Yes, but very few authors actually write HTTP servers.
> I'm not sure I understand your question. Authors deal with
> host-expressions the same way they deal with the HTTP Host header.
Authors generally don't have to author Host headers; the UA sends those.
They will, however, need to author host-expressions to actually use CSP.
>> Why not? Everything else a browser has lying around (e.g. document
>> locations) is IRIs. Are host-source expressions never compared to
>> document locations?
>
> In the end, the browser needs to translate IRIs into URIs for use in
> HTTP. Everything in CSP 1.0 is defined in terms of networking
> operations
OK, fair.
> Indeed, but that's outside the scope of CSP 1.0.
Yes, I understand that's your position.
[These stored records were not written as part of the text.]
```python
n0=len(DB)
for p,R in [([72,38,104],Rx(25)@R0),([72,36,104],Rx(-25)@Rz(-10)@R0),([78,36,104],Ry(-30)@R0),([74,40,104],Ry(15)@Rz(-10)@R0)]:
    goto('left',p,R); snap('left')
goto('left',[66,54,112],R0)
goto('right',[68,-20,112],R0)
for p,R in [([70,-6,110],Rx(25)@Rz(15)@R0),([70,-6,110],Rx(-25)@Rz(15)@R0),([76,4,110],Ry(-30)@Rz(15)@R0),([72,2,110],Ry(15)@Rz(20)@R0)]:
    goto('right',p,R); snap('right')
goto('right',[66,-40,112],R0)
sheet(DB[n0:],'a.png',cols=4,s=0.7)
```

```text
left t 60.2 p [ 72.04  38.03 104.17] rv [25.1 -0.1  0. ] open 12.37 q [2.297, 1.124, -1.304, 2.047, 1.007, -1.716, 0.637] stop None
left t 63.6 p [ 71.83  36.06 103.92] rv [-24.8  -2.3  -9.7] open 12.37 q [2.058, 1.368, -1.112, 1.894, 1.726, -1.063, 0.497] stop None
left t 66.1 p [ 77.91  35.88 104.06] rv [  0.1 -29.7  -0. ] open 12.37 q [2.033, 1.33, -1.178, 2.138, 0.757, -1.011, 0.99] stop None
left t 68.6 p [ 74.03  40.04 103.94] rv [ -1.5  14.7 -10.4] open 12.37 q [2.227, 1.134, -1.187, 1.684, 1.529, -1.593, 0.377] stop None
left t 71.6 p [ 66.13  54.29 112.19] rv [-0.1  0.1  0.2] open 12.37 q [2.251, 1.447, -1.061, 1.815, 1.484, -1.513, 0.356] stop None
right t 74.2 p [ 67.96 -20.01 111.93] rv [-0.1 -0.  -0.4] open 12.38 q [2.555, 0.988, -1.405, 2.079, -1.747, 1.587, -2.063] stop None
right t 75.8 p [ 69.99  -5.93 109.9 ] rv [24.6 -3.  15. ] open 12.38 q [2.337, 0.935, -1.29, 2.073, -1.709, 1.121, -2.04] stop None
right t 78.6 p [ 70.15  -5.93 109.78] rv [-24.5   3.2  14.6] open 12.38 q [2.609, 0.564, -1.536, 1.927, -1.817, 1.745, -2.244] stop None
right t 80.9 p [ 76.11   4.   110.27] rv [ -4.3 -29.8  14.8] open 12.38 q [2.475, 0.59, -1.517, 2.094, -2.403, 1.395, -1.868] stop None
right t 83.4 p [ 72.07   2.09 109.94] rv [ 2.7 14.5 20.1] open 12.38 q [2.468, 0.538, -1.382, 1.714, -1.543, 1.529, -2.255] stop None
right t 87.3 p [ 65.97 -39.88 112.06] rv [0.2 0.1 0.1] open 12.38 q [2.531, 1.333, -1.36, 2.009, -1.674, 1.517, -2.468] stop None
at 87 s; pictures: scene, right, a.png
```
I just wish there were a way to make this stuff less of a footgun for authors...
> Actually, if your issue is with the WebKit implementation, you can
> just file a bug and I'll write a test in the course of fixing it.
https://bugs.webkit.org/show_bug.cgi?id=96061
Note that I haven't looked through the Gecko version carefully (because regexps); it may have similar problems.
> The short version is that the IETF insists that folks use IDNA2008,
> but most browsers implement something closer to IDNA2003. IDNA2008 is
> not backwards compatible with IDNA2003 and so will never actually be
> deployed. Any attempts to hammer out a browser-consensus spec get
> shouted down by folks who are pushing IDNA2008.
I see. <sigh>.
-Boris
Responses to this issue can be found in the following threads: (there are often several replies, so it is suggested to view "Contemporary messages sorted by thread".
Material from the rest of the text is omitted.